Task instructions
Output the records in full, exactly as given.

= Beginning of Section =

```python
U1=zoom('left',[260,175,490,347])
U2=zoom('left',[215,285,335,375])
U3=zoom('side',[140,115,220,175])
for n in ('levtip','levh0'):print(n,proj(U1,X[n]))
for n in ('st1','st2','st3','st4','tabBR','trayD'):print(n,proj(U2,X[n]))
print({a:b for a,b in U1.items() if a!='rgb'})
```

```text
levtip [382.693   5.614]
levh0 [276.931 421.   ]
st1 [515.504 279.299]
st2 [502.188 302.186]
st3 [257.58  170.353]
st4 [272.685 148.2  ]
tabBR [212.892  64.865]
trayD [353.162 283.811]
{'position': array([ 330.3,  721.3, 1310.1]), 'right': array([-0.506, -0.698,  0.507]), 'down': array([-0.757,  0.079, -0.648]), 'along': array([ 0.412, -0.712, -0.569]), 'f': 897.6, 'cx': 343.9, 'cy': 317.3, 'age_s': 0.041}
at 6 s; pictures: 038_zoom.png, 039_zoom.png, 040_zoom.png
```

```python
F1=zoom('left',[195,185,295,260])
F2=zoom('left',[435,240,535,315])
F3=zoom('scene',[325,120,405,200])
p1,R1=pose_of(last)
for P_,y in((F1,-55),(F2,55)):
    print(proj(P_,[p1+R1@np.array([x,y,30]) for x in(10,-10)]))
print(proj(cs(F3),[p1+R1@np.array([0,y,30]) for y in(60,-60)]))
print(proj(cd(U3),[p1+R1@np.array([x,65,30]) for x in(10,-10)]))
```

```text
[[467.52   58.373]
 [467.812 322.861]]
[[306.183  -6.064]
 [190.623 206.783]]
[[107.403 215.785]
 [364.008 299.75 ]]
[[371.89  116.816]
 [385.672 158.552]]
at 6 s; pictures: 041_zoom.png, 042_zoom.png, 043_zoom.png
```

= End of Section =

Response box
```python
U1=zoom('left',[260,175,490,347])
U2=zoom('left',[215,285,335,375])
U3=zoom('side',[140,115,220,175])
for n in ('levtip','levh0'):print(n,proj(U1,X[n]))
for n in ('st1','st2','st3','st4','tabBR','trayD'):print(n,proj(U2,X[n]))
print({a:b for a,b in U1.items() if a!='rgb'})
```

```text
levtip [382.693   5.614]
levh0 [276.931 421.   ]
st1 [515.504 279.299]
st2 [502.188 302.186]
st3 [257.58  170.353]
st4 [272.685 148.2  ]
tabBR [212.892  64.865]
trayD [353.162 283.811]
{'position': array([ 330.3,  721.3, 1310.1]), 'right': array([-0.506, -0.698,  0.507]), 'down': array([-0.757,  0.079, -0.648]), 'along': array([ 0.412, -0.712, -0.569]), 'f': 897.6, 'cx': 343.9, 'cy': 317.3, 'age_s': 0.041}
at 6 s; pictures: 038_zoom.png, 039_zoom.png, 040_zoom.png
```

```python
F1=zoom('left',[195,185,295,260])
F2=zoom('left',[435,240,535,315])
F3=zoom('scene',[325,120,405,200])
p1,R1=pose_of(last)
for P_,y in((F1,-55),(F2,55)):
    print(proj(P_,[p1+R1@np.array([x,y,30]) for x in(10,-10)]))
print(proj(cs(F3),[p1+R1@np.array([0,y,30]) for y in(60,-60)]))
print(proj(cd(U3),[p1+R1@np.array([x,65,30]) for x in(10,-10)]))
```

```text
[[467.52   58.373]
 [467.812 322.861]]
[[306.183  -6.064]
 [190.623 206.783]]
[[107.403 215.785]
 [364.008 299.75 ]]
[[371.89  116.816]
 [385.672 158.552]]
at 6 s; pictures: 041_zoom.png, 042_zoom.png, 043_zoom.png
```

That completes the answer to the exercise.